Wednesday, March 01, 2006

What is wrong with me? Anybody..???

Assalamoalaikum wa rahmatullahi wa barakatuhu,

I don't know but I ask you, what is wrong with me? Why is devil able to overtake me so easily? why am I letting go? Why still with the tears in my eyes, am I unable to hold back myself? Why is it that the darkest side of me wants to show up so anxiously? Why is it that I feel so empty? My emaan is on the lowest of levels,,, what has happened to my heart? It is turning black? I feel horrible.

Who wants to be misguided after they are guided? who wants to become a recipient of hell after they have become a recipient of heaven? I want to just run away or hide in some corner. I don't want to say it but I can't help. I want to see no body around me. My friends are being taken away from me. It is like a programming,,, when I am left alone, it is easier for Satan to attack me. Audhobillah!

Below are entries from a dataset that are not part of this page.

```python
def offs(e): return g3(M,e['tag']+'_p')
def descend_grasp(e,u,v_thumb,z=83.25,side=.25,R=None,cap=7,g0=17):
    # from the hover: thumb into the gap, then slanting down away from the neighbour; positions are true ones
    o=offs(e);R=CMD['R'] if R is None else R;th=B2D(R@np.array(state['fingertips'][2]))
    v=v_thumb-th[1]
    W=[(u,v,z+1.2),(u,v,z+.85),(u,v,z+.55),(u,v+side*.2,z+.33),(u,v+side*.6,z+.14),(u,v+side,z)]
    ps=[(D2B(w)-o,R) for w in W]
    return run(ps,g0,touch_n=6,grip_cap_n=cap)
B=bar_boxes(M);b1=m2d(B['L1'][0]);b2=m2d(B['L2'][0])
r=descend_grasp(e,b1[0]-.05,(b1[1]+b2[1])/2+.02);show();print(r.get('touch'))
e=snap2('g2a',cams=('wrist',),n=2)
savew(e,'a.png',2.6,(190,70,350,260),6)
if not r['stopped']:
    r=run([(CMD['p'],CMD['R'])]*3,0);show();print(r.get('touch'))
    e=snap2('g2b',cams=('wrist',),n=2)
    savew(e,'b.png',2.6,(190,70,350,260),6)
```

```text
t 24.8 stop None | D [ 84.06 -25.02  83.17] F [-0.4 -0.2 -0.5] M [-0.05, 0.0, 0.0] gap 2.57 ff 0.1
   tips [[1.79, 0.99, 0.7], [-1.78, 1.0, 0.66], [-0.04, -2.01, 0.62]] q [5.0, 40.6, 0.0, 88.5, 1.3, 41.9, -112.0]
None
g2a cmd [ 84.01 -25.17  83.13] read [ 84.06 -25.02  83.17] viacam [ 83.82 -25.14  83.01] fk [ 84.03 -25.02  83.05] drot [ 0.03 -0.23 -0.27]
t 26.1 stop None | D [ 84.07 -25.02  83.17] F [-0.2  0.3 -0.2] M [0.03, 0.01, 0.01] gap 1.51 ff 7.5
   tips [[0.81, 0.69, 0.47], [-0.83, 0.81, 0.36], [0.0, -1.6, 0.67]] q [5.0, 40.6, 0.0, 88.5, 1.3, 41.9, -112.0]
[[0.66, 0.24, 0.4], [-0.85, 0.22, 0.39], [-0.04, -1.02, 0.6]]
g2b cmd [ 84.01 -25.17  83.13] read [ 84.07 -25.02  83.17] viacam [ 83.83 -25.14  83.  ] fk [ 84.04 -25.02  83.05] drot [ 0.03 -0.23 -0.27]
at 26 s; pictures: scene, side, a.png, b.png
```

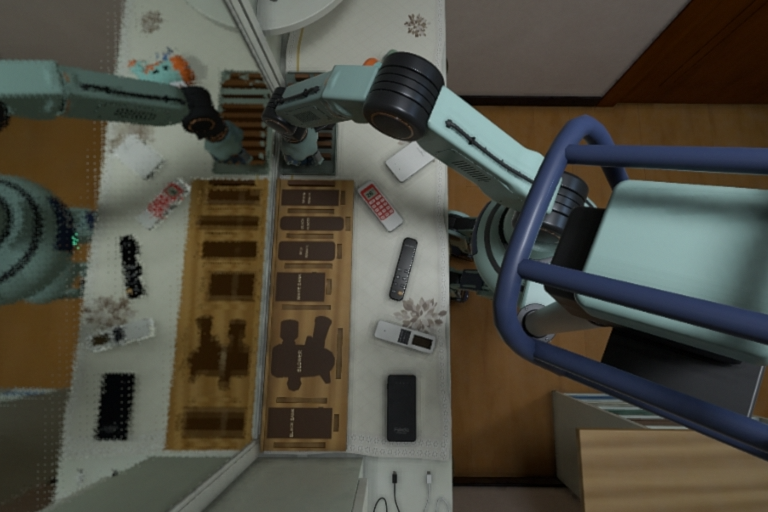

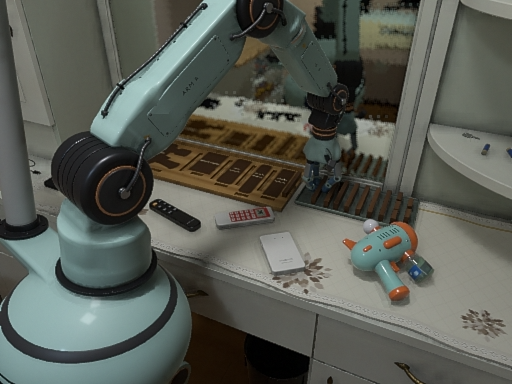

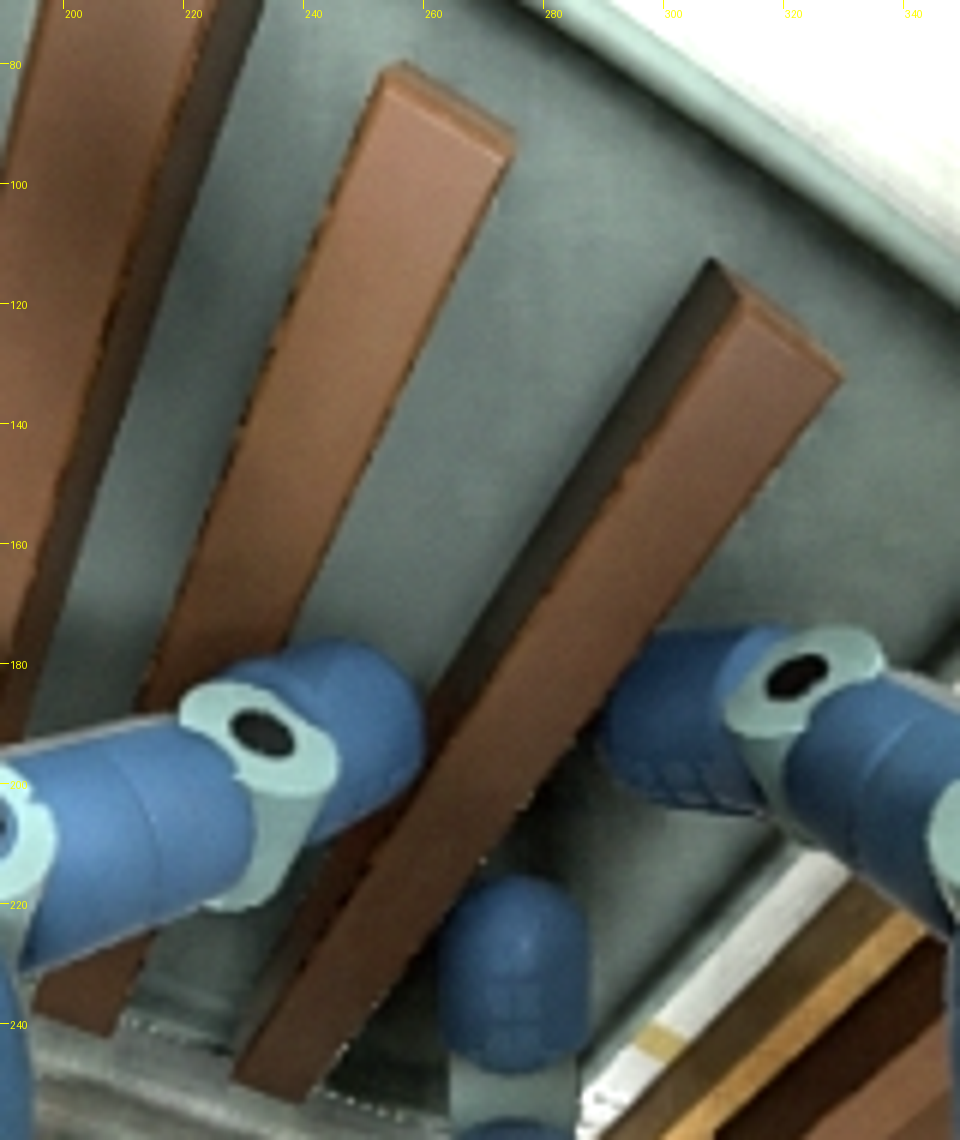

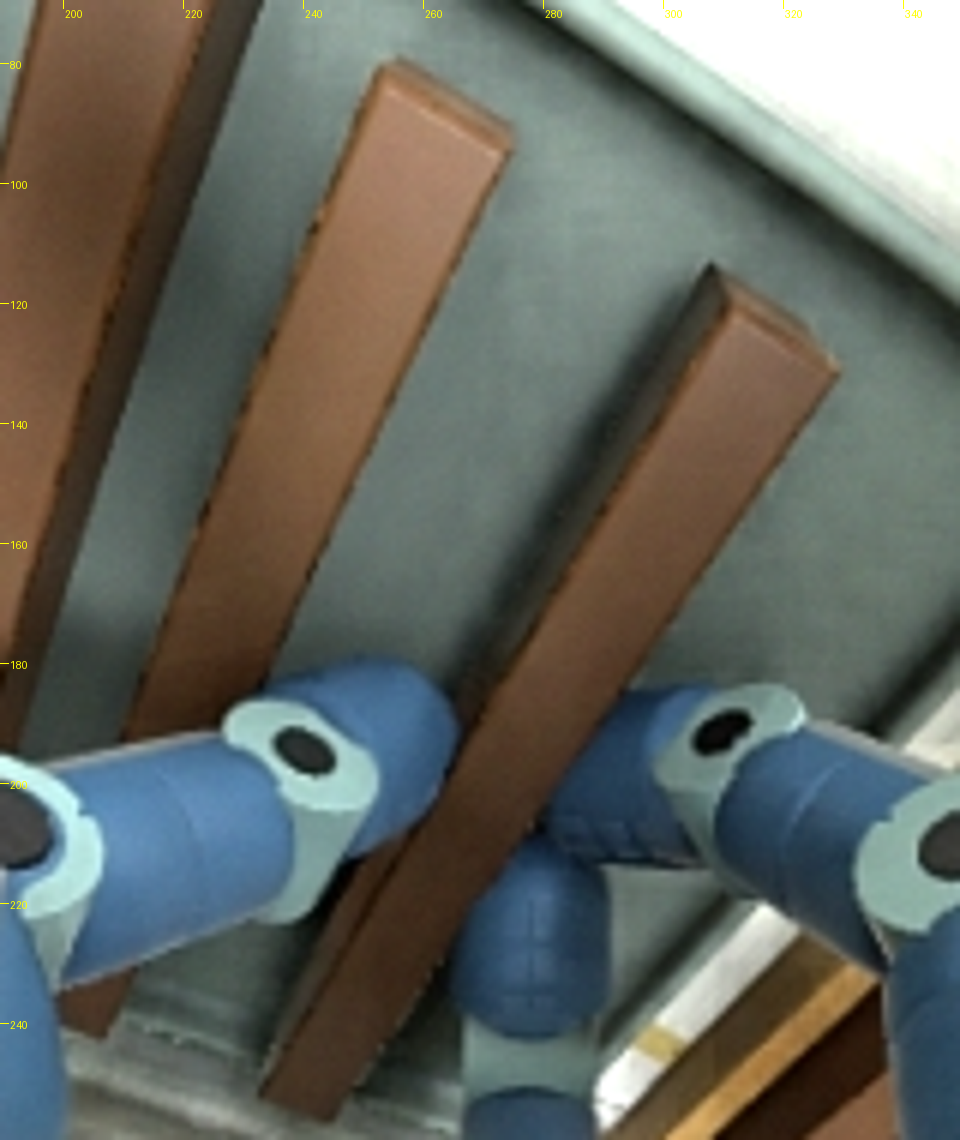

See once again, I don't want to write it with this in my mind that people will read and appreciate it or call me a wonderful person for questioning my intention,, but this is happening. Disclaimer*:This is not for people. These are my inner thoughts. What I am going through. And hopefully because none knows me personally,, it shouldn't even be a problem at all inshaAllaah.

My heart has become weak. It seems to be dead. I fear Allaah,, but I don't know what it is that is making me feel just horrible. I can't handle it right now. It's like if I am about to break down. Ask Allaah to save me. Ya Allaah,, You know I don't want to be like that,, who wants to be misguided after You have given them the most beautiful gift of guidance? Ya Allaah, You know what I have done in the past few days, weeks, and hours. Ya Allaah, Save me from satan. Ya Allaah, Save me from satan. Ya Allaah, Save me from satan. Ya Allaah, keep me under Your protection. I need it the most Ya Allaah, I want to be protected under the cloud of mercy You sent towards me. Ya Allaah, make me one of Your most obedient slaves. Ya Allaah,, fill up my heart with taqwah just as my eyes were filled with tears. Ya Allaah, Save me from this duniyah and its evil. Ya Allaah, Grant me Jannat-ul-Firdaus, and a house in the neighbourhood of Your beloved Prophet SAW.

Audhobillahi Minash shaitanirrajeem!